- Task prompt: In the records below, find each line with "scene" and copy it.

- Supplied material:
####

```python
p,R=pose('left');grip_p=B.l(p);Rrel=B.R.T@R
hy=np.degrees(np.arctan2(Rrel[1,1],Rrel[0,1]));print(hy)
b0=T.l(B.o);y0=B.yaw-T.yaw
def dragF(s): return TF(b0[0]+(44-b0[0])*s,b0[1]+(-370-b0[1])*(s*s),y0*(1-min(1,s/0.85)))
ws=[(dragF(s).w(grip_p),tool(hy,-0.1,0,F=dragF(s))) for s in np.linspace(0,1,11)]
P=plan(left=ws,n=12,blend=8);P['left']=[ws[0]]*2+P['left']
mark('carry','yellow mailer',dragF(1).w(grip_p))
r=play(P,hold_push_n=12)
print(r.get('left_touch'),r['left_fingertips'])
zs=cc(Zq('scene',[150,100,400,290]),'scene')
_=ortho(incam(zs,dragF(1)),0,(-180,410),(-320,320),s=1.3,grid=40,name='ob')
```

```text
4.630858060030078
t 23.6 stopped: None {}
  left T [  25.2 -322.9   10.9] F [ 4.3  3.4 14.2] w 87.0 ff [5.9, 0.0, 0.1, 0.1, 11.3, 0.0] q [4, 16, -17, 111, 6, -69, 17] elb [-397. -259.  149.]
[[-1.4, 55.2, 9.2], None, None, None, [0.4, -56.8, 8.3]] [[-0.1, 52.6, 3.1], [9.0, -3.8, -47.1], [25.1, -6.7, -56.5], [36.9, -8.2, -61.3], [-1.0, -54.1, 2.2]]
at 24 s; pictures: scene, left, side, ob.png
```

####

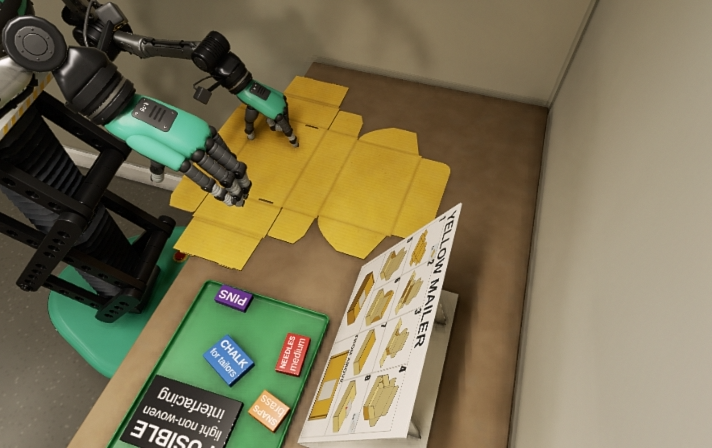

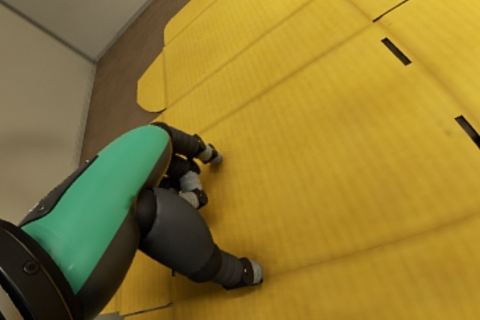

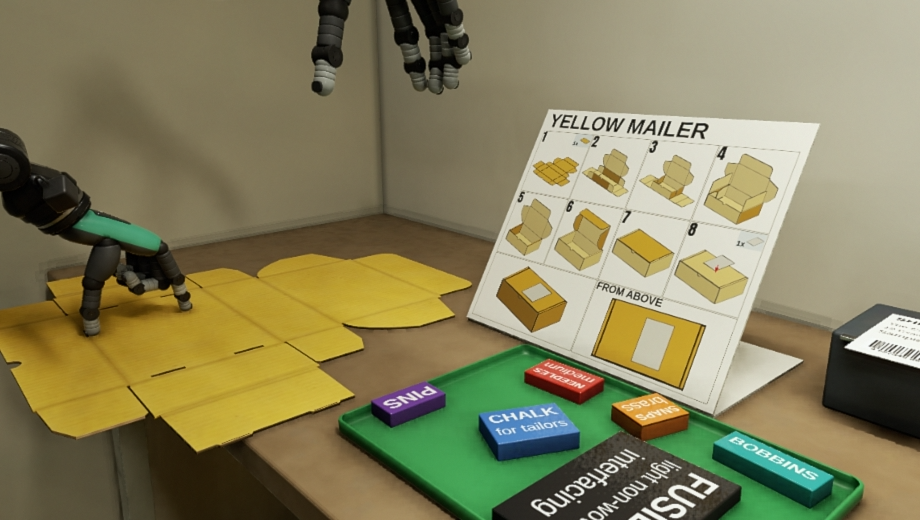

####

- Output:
zs=cc(Zq('scene',[150,100,400,290]),'scene')
at 24 s; pictures: scene, left, side, ob.png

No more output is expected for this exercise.